The real news story is in Arizona and Maine, where Clean Elections laws provide public funding for candidates who avoid fat-cat donors. In those states more than 300 candidates for everything from governor to state assembly are proving their political worth not by the size of their campaign war chests but by their ability to attract the requisite number of $5 contributors to qualify for public money. Participation rates have nearly doubled compared with 2000, when Clean Elections systems had their first run. In Arizona more than 80 percent of the statewide candidates are participating in Clean Elections--including seven of eight major candidates for governor and nearly half the legislature contenders. In Maine two gubernatorial candidates, a Republican and a Green Independent, have been certified for Clean Elections funding, along with 206 so far of 375 candidates for the state legislature.
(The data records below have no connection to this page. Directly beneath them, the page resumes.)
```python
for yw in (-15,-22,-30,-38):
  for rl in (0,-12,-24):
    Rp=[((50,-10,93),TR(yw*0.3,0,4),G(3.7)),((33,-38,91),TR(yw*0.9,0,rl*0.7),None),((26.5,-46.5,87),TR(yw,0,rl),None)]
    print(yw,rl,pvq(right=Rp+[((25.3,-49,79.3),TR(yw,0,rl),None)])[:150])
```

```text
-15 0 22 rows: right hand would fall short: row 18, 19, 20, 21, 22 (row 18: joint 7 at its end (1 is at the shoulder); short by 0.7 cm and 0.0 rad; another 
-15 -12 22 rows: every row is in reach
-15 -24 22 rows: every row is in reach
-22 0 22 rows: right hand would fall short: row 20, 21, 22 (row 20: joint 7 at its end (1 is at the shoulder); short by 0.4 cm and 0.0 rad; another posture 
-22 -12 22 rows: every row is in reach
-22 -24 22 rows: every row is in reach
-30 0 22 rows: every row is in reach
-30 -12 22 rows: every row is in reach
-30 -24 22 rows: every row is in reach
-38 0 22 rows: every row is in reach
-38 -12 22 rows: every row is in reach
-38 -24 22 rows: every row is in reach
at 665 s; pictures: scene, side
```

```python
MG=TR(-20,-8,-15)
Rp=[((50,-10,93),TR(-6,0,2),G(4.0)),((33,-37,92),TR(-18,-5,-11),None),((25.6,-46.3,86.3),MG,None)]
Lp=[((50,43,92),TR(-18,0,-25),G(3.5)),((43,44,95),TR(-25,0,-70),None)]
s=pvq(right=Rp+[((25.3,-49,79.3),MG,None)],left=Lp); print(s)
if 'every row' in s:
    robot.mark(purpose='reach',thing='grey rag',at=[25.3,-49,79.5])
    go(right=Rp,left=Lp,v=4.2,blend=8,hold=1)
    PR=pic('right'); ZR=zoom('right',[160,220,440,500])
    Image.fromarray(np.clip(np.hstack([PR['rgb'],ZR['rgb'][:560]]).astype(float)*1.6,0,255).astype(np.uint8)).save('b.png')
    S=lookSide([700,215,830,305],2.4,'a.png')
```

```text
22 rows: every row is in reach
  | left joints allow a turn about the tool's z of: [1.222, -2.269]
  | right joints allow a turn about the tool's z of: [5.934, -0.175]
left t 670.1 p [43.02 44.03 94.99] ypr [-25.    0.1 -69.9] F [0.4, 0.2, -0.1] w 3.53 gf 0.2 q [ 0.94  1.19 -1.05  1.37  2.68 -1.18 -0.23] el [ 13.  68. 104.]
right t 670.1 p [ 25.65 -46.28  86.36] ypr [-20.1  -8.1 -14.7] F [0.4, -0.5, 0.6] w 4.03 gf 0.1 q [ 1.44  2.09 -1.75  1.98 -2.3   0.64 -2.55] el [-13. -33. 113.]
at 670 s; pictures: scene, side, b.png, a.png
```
In the past few years the determined organizing of dozens of state coalitions, led by Public Campaign in Washington, has chipped away at the belief that we'll never get the special-interest money out of politics. Adding new force to that effort, Senator John McCain, the country's most prominent campaign reform advocate, recently announced his support for his home state's Clean Elections system. In ads paid for by the Arizona Clean Elections Institute, McCain says: "Clean Elections works well to overcome the influence of special interests. It gives Arizonans the power to create good government. Keep supporting Clean Elections."
Subscribe Now!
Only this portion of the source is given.